Mimecast Email Incident Response - Mimecast Threat Response Operations (TRO) Actions

This article describes the classifications that are used for reported messages in Mimecast Email Incident Response (MEIR) and the actions that are taken based on these classifications. It is intended for Administrators.

Reported Message Classifications

The table below lists classifications that are used for reported messages and their meanings:

TRO & end user Classification Definition Analysis & Response Column Analysis & Response Details column 
Benign – Legitimate A legitimate safe business email that the end user likely should take action on. N/A N/A
Benign – Spam A safe email that the end user was not expecting and does not want to receive. N/A N/A
Benign – Mimecast Awareness training A phishing simulation created by Mimecast Awareness Training. N/A N/A
Benign – 3rd party Awareness training A phishing simulation created by a third-party awareness training tool. N/A N/A
Malicious – Malware Attachment Email with a malicious file attached. Phishing  Malicious File
Malicious – Malware URL Email with a URL that leads to a malicious file. Phishing Malicious File
Malicious – Phishing Attachment Email with an attachment that leads to a phishing attack.
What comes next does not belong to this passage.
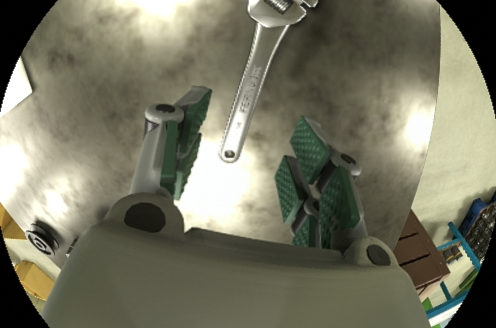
This could be a benign PDF attachment that includes a link to a phishing page. Phishing Malicious File
Malicious – Phishing URL Email with a URL that leads to a phishing page. Phishing Phishing URL 
Malicious – Whaling/Spear Phishing An email directly targeting the reporting organization. Almost always an impersonation of staff. Phishing BEC - Whaling
Malicious – Scam/Fraud Catch-all for Malicious emails that don't fall into Whale/Spear, Malware and Phishing categories. Usually payloadless. An example could be an advance-fee scam Phishing Fraud
Malicious – Other Email is or was malicious due to context and infrastructure clues, but the threat is no longer active. This most commonly occurs with URL-based attacks where the URL no longer resolves Phishing Payload offline
Indeterminate

Everything about the email looks safe and legitimate, but MEIR does not have the context to determine this with 100% confidence. The analyst doesn't see anything wrong with the email, but something may look suspicious. An example could be an invoice. There is no way for a MEIR to know if the customer purchased the product or service in the invoice.

Suspicious 

Missing Context

Actions 

Regardless of the classification, the message will always be moved to junk or deleted items. This depends on whether the user selected the "reported as junk" or "reported as phishing" option. If you have a single reporting button, it moves it to junk.
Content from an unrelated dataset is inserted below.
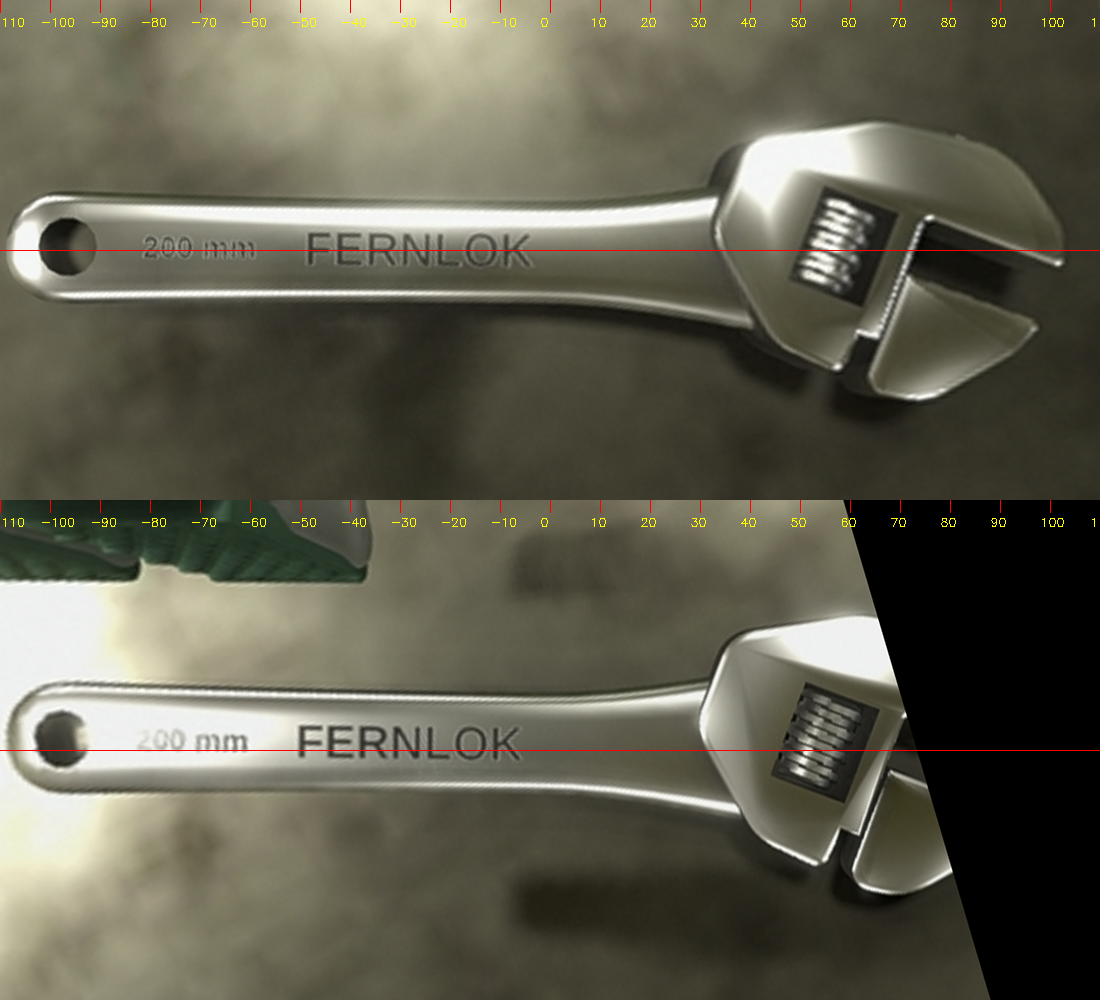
The actions that are taken based on the reported message classifications are as follows:

Message Classification  Action 

Benign – Legitimate and Awareness Training

  • In both cases, the sender does NOT get added to the blocklist.

Benign – Spam and Malicious

  • The sender DOES get added to the blocklist.
Malicious
  • The message and all similar messages will be removed (remediated) by MEIR in Mimecast remediation incidents.
  • Detection updates are created at all applicable scanning layers, improving security posture for all Mimecast customers.
  • The dashboard in Analysis and Response is updated, showing malicious indicators, URL clicks, threat details and remediated messages.

For all reported messages, depending on the configuration described in End User Feedback, feedback is sent to the user who reported the message.